Life Goes On During Old Havana Renovation

ByABC News
December 1, 2000, 12:40 PM

H A V A N A, Dec. 3 -- Salsa music dances over wet laundry flapping from the open second-floor windows of Old Havanas crumbling buildings, mixing with the harsh sounds of workers scraping, hammering and drilling in the spaces below.

While using foreign money to renovate centuries-old plazas and build new ground-floor shops and restaurants that will attract tourists to the citys once-seedy historic center, the city is allowing many neighborhood residents to stay in the floors above.

The result is a mix of contradictions: Canadian and European tourists stroll through narrow streets crowded with Cubans, including special police officers and black market hucksters selling illegal rum and cigars.

Bands play Guantanamera and ballads to revolutionary icon Ernesto Che Guevara late into the night in front of Baroque churches, Romanesque forts and art deco hotels.

We want to recover everything we can, but not to create a movie set.
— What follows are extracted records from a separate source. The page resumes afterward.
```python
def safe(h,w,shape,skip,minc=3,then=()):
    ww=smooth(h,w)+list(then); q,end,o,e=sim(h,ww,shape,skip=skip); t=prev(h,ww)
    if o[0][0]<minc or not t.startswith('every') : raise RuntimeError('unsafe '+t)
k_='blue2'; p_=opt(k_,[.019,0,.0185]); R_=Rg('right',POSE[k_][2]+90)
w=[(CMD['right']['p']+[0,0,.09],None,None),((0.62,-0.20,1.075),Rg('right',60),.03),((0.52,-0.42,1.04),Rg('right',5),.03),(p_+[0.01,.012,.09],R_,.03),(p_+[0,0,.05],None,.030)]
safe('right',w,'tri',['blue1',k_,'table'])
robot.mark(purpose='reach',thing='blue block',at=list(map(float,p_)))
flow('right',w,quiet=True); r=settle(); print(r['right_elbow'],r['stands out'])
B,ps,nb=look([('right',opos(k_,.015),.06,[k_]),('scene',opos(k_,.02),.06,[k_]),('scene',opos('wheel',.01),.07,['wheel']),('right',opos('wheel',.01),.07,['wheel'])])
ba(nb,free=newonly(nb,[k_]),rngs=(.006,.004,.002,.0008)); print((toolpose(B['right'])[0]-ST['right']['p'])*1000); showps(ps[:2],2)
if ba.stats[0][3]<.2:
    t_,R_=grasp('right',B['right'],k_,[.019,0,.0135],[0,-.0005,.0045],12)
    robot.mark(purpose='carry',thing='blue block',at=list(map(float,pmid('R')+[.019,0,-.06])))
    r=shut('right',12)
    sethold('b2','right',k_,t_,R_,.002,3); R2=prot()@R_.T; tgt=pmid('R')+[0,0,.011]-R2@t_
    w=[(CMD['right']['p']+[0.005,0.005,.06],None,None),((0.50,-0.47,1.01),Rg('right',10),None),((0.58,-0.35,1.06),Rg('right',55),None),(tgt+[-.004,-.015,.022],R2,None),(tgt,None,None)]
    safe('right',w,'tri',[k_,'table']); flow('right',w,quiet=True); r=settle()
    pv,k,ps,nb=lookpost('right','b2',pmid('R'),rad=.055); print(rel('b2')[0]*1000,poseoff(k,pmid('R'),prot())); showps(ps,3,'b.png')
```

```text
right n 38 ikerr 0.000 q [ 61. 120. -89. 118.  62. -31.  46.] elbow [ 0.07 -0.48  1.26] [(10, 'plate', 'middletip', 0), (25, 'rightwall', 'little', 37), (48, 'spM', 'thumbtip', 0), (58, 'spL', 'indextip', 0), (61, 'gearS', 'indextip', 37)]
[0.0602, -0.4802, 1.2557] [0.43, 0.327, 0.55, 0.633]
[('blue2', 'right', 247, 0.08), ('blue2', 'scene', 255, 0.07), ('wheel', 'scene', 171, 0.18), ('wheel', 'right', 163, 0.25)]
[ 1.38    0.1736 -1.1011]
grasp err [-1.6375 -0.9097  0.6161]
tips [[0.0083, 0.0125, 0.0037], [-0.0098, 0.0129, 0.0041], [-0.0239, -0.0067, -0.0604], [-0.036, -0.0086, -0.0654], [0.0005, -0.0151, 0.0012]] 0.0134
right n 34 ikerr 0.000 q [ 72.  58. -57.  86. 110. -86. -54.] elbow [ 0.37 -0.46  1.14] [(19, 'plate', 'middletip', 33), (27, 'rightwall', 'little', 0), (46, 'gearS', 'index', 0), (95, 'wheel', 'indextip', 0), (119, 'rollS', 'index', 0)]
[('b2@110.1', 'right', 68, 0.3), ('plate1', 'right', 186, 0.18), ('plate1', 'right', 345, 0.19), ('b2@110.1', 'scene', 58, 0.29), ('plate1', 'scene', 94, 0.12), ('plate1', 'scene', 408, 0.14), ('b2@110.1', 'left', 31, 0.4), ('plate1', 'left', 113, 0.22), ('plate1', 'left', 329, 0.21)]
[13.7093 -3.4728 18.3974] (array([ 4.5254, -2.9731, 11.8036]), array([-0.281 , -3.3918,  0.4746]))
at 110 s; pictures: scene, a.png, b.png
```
We want to recover the life of the city, says Patricia Rodriguez, an architect and coordinator of the City Historians Office, which is overseeing the renovation.
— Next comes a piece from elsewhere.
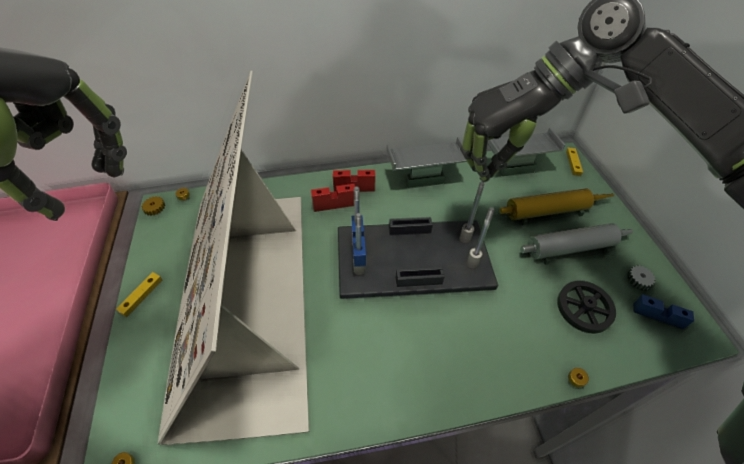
Renovations in other Latin American colonial cities, such as San Juan, Puerto Rico, and Cartagena, Colombia, were elitist, she says. The residents were expelled; the buildings were bought by the rich. They restored them but left the center like a beautiful body with no soul.

Pouring Money Back Into Old Havana

The office founded by City Historian Eusebio Leal operates a construction company and a real estate firm as well as hotels, shops and restaurants, all aimed at raising money to pour back into Old Havanas restoration.
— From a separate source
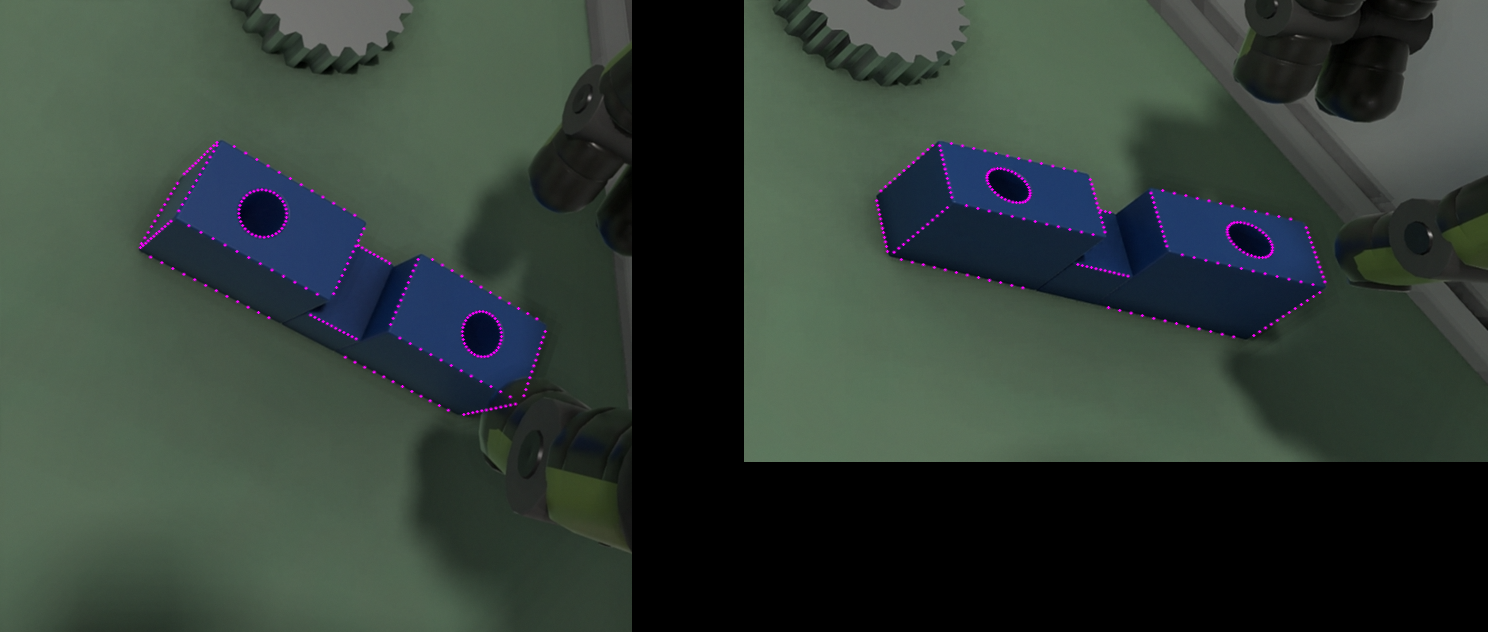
Workers strip old masonry structures of rotting wood and buckling plaster and then reconstruct the buildings practically from the ground up. Halting Old Havanas slide into ruin will take at least 20 more years more, says Rodriguez.

Its a race against time, she says. Every three days or so we have a couple of collapses, anything from a room or a piece of a balcony to an entire building.